Là où MGS4 se perdait en gadgets superflus et autres errances issues de l’idée qu’on se faisait tous des possibilités de la next gen, Ground Zeroes élague, réduit les capacités de son héros – Big Boss – au strict minimum et répercute cette soif de simplicité à ses commandes, intuitives comme jamais, nues comme Rambo. La mission ? Pénétrer un Guantanamo like d’avant l’heure et sauver deux enfants soldats, entrevus dans le décevant Peace Walker. Ombre tutélaire dans les premiers MGS, John/Big Boss a acquis un statut de mâle alpha de l’infiltration. Figure ambivalente “par qui le mal arrive”, super soldat vintage et tragique, sa silhouette à elle seule suffit à entrevoir quelque chose comme une idée du devoir. Et le voilà donc sous notre contrôle à infiltrer un Black Site états-uniens. A la succession très lonely planet de couloirs thématiques étendus et à usage unique de MGS4, Ground Zeroes revient à l’essence du savoir faire de la saga: La Base.

Celle qui délimite le début et la fin du monde. Celle qui renvoie le joueur au fantasme d’être enfermé dans un hypermarché une nuit entière, enfermé mais libre (à condition de rester discret) de tout faire, de tout goûter, de se gaver d’expérience, de se faire des films, de se raconter des histoires en échappant aux caméras et aux vigiles.
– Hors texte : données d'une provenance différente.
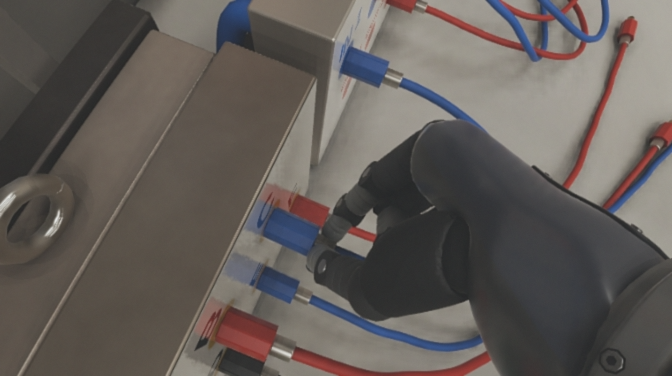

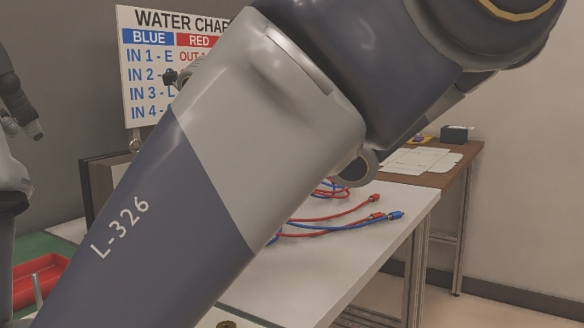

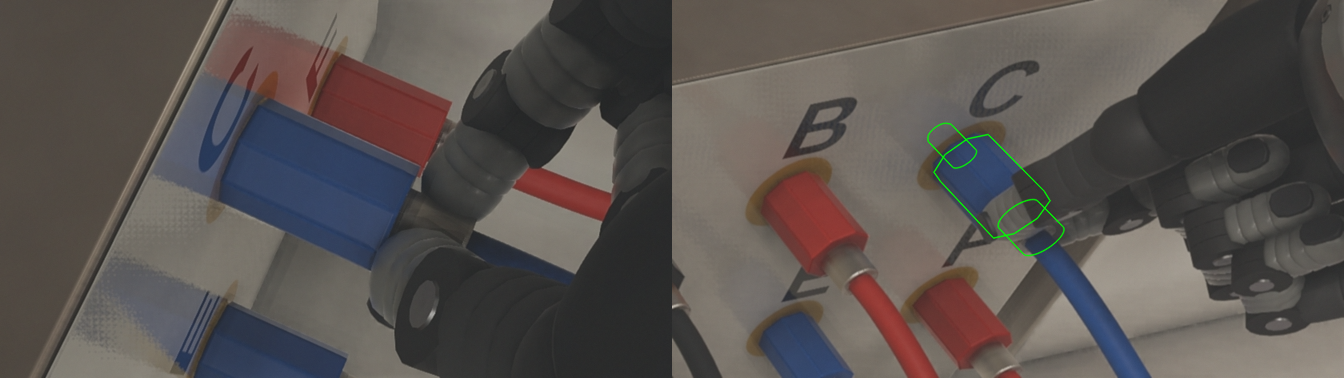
Le camp Omega de Ground Zeroes revient donc à cette tradition sublimée par la base en Alaska de MSG1 ou encore la plateforme maritime Big Shell de Sons of Liberty en proposant des lieux évocateurs, cohérents dans leur successions, crédibles dans leur réalisme et pourtant véritable coffres à jouets et réservoirs à happening.
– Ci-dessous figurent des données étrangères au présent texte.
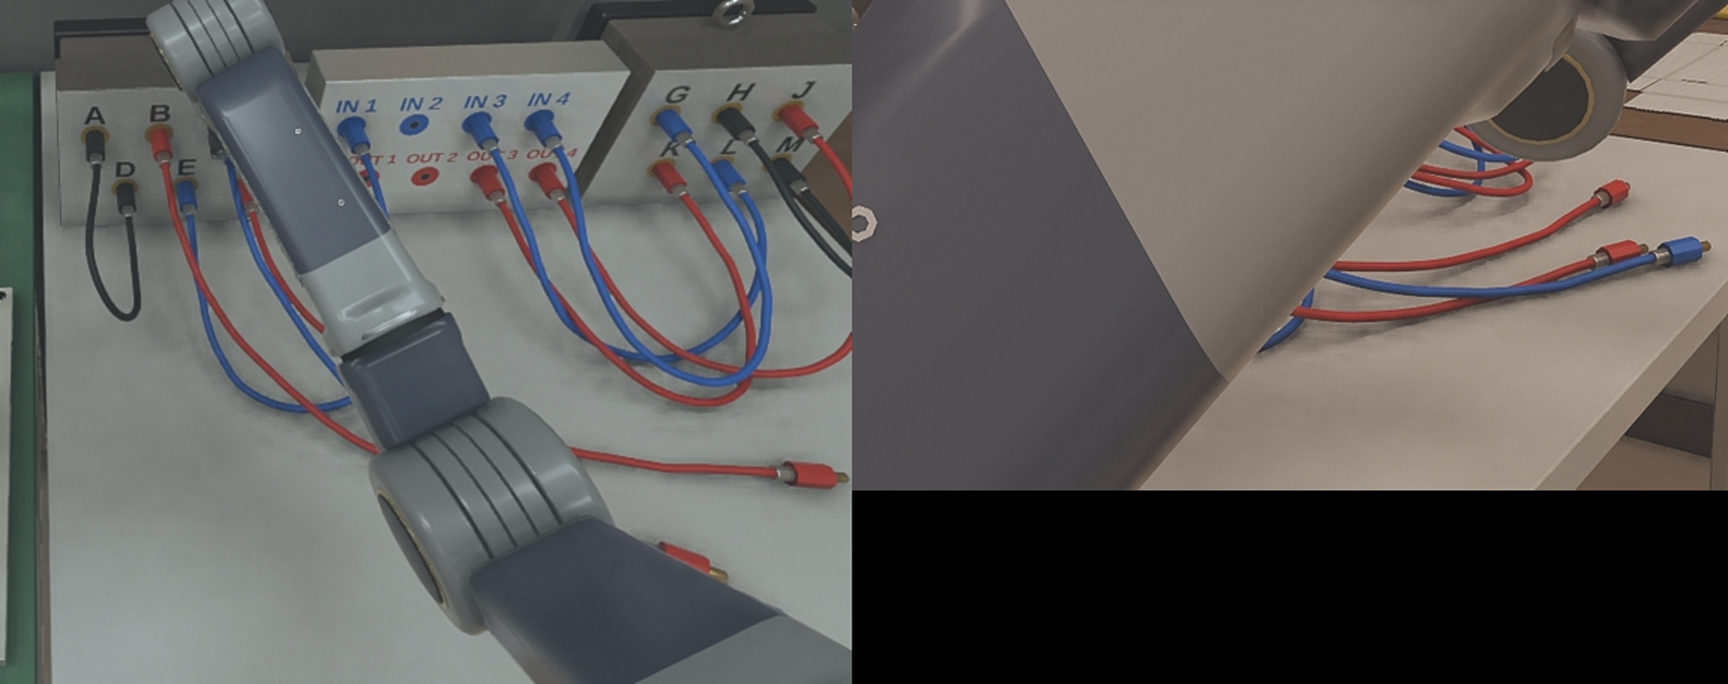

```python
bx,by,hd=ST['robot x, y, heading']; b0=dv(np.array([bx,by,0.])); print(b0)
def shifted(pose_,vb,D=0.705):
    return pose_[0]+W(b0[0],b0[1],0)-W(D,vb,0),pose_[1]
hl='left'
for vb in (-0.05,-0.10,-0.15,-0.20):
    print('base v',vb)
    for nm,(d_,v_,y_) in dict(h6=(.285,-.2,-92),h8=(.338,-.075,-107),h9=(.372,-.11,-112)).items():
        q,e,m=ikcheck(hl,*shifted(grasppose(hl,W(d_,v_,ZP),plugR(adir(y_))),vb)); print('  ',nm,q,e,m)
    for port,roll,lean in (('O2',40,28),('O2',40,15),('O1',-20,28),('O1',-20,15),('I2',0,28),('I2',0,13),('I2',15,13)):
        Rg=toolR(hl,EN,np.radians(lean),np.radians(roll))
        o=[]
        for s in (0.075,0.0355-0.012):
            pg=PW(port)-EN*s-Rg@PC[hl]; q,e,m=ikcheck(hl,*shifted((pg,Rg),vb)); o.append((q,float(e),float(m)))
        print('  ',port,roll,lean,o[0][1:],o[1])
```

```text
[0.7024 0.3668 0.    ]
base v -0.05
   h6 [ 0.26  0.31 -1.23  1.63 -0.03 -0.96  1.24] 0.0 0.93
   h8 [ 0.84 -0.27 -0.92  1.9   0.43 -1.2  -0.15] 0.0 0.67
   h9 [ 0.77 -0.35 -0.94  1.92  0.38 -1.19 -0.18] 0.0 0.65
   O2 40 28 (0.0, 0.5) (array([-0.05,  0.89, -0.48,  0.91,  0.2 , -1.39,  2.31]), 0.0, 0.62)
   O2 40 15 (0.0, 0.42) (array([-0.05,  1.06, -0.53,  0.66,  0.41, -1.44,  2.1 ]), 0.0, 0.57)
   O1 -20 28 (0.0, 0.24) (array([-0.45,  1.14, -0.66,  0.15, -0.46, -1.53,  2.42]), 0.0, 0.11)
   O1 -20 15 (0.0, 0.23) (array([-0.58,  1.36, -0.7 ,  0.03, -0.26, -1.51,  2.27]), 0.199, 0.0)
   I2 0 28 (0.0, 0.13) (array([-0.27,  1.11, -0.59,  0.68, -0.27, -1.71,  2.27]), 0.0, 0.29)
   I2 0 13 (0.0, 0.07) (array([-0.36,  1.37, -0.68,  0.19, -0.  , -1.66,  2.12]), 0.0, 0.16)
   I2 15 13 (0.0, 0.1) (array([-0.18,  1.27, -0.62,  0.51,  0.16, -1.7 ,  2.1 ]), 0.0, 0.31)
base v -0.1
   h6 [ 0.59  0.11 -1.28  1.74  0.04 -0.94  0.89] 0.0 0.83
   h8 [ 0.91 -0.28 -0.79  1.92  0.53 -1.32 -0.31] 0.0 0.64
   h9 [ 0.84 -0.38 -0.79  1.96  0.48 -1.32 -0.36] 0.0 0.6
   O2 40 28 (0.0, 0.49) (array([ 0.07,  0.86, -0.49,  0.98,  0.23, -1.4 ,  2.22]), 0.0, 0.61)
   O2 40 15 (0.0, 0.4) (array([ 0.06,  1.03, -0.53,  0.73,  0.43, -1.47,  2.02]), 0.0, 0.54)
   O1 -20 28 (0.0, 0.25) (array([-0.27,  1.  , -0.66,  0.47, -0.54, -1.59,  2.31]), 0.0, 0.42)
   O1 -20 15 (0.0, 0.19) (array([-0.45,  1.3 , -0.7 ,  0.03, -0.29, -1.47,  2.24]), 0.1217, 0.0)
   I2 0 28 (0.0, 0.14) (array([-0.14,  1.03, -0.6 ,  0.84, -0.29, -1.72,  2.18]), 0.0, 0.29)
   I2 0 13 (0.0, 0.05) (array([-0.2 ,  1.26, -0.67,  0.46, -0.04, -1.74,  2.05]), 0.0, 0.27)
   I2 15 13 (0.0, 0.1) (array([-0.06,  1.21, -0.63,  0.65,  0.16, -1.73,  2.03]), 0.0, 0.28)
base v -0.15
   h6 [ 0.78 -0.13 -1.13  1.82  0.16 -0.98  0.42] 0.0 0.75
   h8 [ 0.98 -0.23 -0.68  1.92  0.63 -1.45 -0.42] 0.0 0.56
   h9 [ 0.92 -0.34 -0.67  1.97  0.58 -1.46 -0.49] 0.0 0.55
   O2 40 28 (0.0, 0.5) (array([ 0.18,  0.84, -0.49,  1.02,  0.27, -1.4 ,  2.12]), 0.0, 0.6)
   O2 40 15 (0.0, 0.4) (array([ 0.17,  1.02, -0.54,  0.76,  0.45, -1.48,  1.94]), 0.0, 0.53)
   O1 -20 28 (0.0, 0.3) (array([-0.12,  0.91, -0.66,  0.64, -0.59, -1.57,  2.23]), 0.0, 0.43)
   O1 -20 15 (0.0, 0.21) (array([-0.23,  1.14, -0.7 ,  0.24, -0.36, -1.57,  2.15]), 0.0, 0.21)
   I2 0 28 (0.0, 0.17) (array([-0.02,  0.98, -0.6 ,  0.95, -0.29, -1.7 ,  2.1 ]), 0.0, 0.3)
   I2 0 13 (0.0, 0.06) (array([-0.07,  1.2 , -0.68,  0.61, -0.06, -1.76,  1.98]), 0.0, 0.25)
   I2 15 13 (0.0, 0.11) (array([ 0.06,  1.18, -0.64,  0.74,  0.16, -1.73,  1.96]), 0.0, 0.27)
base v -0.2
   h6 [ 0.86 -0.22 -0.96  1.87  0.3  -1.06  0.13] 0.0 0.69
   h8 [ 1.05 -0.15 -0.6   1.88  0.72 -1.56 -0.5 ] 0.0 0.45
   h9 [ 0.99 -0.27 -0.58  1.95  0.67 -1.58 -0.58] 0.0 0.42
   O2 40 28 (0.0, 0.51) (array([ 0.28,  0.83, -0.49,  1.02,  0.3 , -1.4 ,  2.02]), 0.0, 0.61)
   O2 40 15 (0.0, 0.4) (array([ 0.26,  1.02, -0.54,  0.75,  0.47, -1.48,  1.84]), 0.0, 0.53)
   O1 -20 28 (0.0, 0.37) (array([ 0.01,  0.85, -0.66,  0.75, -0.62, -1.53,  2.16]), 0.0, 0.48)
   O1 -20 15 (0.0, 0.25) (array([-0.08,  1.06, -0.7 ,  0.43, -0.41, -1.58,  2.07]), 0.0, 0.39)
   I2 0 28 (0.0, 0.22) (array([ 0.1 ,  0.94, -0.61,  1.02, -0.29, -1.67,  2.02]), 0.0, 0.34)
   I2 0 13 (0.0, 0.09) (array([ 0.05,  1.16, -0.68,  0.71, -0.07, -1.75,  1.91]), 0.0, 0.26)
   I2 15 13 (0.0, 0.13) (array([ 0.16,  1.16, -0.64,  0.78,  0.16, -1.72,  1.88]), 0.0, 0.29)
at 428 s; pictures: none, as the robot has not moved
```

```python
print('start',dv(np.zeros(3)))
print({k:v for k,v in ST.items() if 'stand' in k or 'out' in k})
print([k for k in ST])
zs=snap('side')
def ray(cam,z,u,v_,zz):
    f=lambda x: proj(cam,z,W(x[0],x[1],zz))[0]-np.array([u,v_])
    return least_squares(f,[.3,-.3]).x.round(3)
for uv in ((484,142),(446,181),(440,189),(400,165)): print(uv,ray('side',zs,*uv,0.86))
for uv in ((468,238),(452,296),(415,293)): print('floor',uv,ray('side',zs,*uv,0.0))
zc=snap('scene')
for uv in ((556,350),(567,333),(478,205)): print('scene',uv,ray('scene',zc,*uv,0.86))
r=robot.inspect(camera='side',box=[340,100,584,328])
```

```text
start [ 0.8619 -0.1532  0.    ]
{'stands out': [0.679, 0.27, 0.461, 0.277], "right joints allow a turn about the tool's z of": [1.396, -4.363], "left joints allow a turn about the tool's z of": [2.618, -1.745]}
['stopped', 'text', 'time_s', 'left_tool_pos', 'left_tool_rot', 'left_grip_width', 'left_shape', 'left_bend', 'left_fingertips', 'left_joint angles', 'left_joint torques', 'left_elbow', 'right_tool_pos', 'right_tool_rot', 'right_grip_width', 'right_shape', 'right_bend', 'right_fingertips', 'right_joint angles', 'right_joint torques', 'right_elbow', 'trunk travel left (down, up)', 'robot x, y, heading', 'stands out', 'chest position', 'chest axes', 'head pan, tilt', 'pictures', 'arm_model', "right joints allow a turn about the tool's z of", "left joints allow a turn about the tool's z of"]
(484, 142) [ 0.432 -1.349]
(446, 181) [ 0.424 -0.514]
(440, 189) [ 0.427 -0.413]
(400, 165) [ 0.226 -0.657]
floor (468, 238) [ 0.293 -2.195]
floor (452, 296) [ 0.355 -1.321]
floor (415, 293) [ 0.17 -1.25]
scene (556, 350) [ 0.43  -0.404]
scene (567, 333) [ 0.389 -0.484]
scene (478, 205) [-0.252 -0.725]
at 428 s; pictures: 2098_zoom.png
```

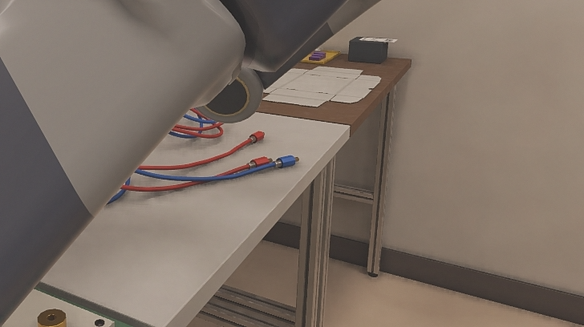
Dissipons tout de suite un malentendu, une fois l’emplacement et la routine des gardes mémorisés, il est tout à fait possible de tracer à travers Camp Omega et d’effectuer rapidement les deux sauvetages qui vous séparent d’un dénouement d’une violence radicale. Géographiquement parlant, c’est un énorme troll, une provocation d’un genre inédit. Kojima et Shinkawa vous laisse, littéralement, le loisir de “passer à côté” de leur jeu. D’en contourner la richesse et le plaisir de s’y perdre. Fondamentalement, le coeur du titre demeure cette même quête personnelle et évolutive d’un style. Déchaîner un chaos explosif et sanglant sans faire de prisonniers ou bien devenir une ombre mouvante imperceptible. Entre les deux extrêmes, l’éventail des nuances offertes dans Ground Zeroes ne cesse de fasciner, d’autant plus si l’on considère la réduction salvatrice des armements et des gadgets tout comme la progression d’un campement à ciel ouvert se changeant progressivement en un complexe militaire muré.
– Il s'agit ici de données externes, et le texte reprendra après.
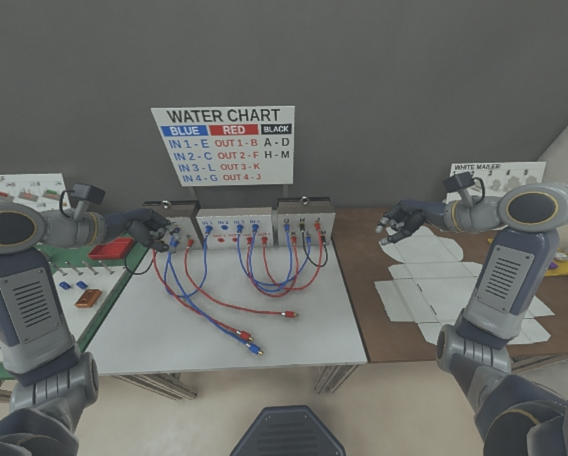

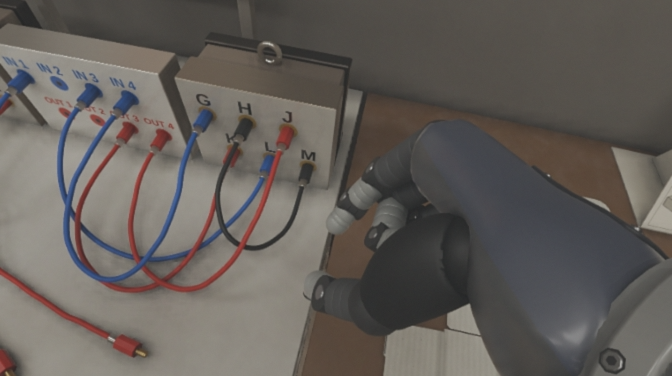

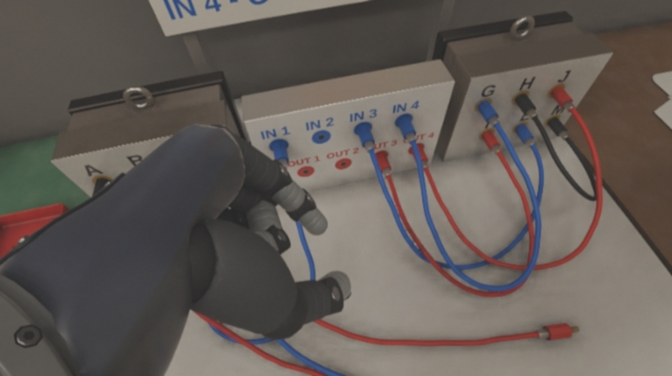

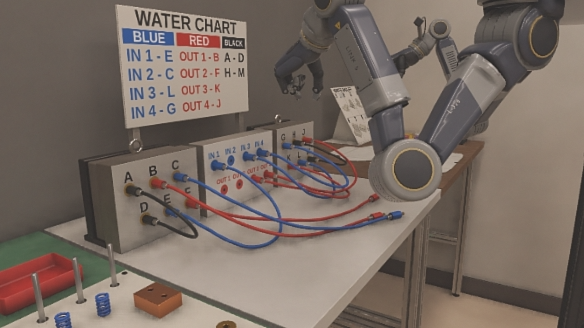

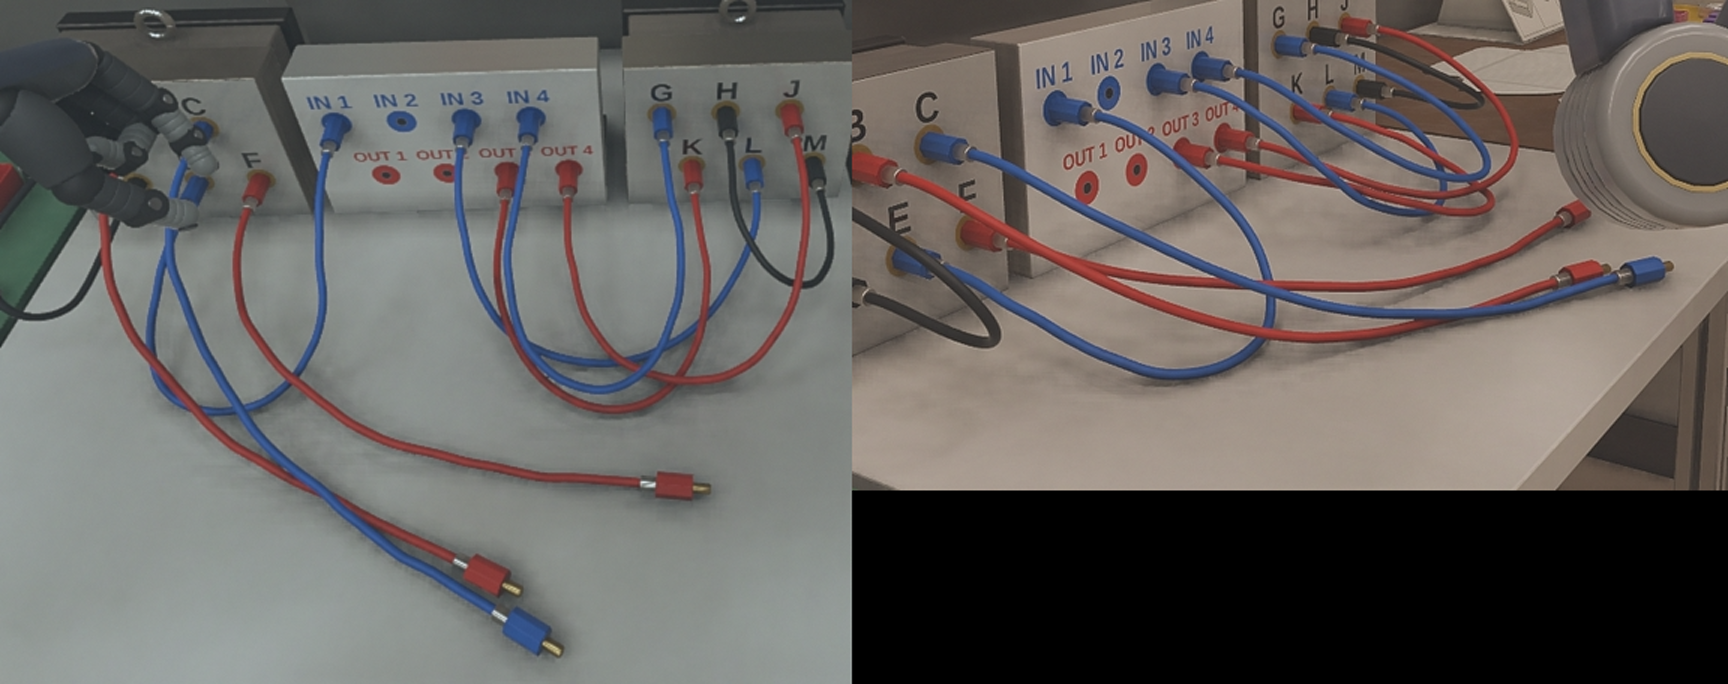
Bien que partant d’une bonne intention, les 5 missions annexes font bien plus office de démonstration logique et graphique (ou de compensations laborieuses au canular Kojimesque précité ?) que de complément indispensable à l’aventure principale. Il n’empêche. Par sa quête de minimalisme quasi indé trahit par une direction artistique éblouissante et un vertigineux foisonnement des possibles, Ground Zeroes efface l’ardoise des boursoufflures de Metal Gear Solid 4 et donne à l’infiltration sur cette nouvelle génération de machine son premier diamant brut. Et malgré sa fin frustrante, d’amorcer la renaissance de la licence, sa mue, sous une forme inattendue, urgente et épurée: Big Boss, sa bite et son couteau.